More about your options:

High Cost, High Flexibility, High Comfort, High Pollution

This means owning your own car. Between purchase, insurance, gas, maintenance, and parking this costs you approximately $10,000 per year. That’s a lot of money. Indeed, in Southern California, the average person spends nearly one quarter - 25%! - of their take-home income on transportation (mostly owning, operating, and parking a car). In return for that nice chunk of change, you get your own private vehicle parked at your door, ready to take you anywhere you want at any moment. Which is, let’s face it, pretty amazing. However, it is also very polluting both for greenhouse gases that are destabilizing our climate and causing destruction like Superstorm Sandy, and in terms of local air pollutants that cause asthma and death. (You could reduce the pollution part of this option by getting an electric vehicle.)

Low Cost, Low Flexibility, Low Comfort, Low Pollution

This means riding the bus or your bike exclusively. The bus is cheap: only $1,000 per year for unlimited rides on bus or metro in Los Angeles. Even though (contrary to popular belief) LA actually has pretty good transit service, it is still generally uncomfortable and inflexible. It takes about 3 times as long to get somewhere compared to driving your car, and it involves a lot of standing around at bus stops, or standing on a crowded bus, and trying to figure out how to get from here to there.
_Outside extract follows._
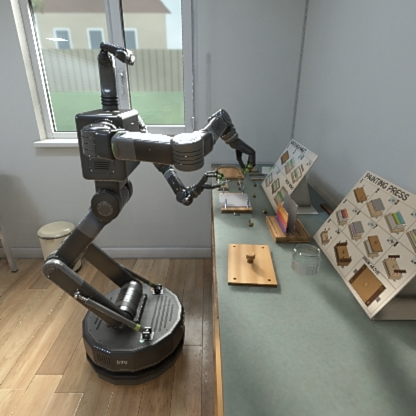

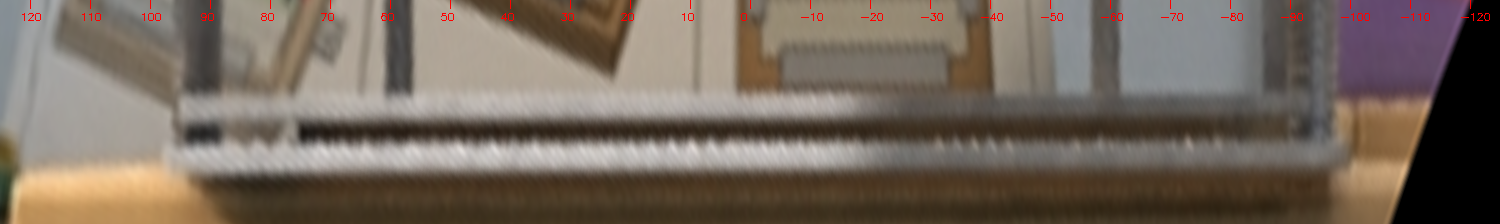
Owning and operating a bike is cheap - only about $300 per year. Riding your bike exclusively gives you more flexibility than any other option for short trips, and it is a great way to get outside and get exercise if you have a nice bike path. But there are still very few places that you can actually get to on a nice bike path, meaning you have to brave nasty traffic conditions for part or all of your trip, which is uncomfortable for most of us. And unless you are really hard core, you have a pretty limited range. For most people, about 3 miles.

The (new) Middle Ground

There’s a lot of room between $1,000 per year and $10,000 per year. Why not an option that costs around $5,000 per year and gives you more flexibility and comfort than a pure bus or pure bike experience? Van pools, carpools, and ride services have been trying to make inroads on this middle ground, but the tricky part is that no single service alone can provide it. It has to be a basket of options; an ecosystem of transportation services, if you will. It has to allow you to “right-size” your transportation to your particular need. Instead of driving 2 tons of metal, an internal combustion engine, and 4 empty seats around with you everywhere you go, you need just your seat and an efficient electric drive for most trips. For the few times a year that you actually take the family camping, you need access to a 4WD and a lot of trunk space. But you don’t need to pay to have that sit in your garage the other 360 days a year.

Screen Shot 2013-04-06 at 2.30.54 PM.pngUsing a bundle of options to match your transportation needs, rather than using a single option - your personal (expensive) car - for every trip.

This is the middle cost option, but it has the potential to actually be the highest flexibility options since you can shed some of the inconvenient aspects of car ownership like parking it and and maintaining it.

In addition to having the right options available, they have to have low transaction costs to use. If you have to sign up for 5 different services, with different apps and different payment methods, and open each app one at a time every time you want to go somewhere until you figure out which one is the right fit, it quickly becomes worth it to just pay the extra money and get in your own car and go.

Project 100 plans to put together this whole ecosystem under one program umbrella with a single subscription fee and a single app to give you what you need when you need it. They just made a big splash by buying 100 Tesla Model S, but they are also going to have bikes, small electric vehicles, other cars, as well as shuttle vans and private drivers. They haven't worked out the price model yet, but are aiming for around $5,000 per year.

Would you like to have the option to take a shuttle, a driver, drive a Tesla or a small electric vehicle or a bike as appropriate for your trip, and in return get $5,000 back in your pocket to spend on other things? Sounds like a pretty sweet deal to me. Hopefully Project 100 can pave the way for other cities to move into the 21st century of transportation.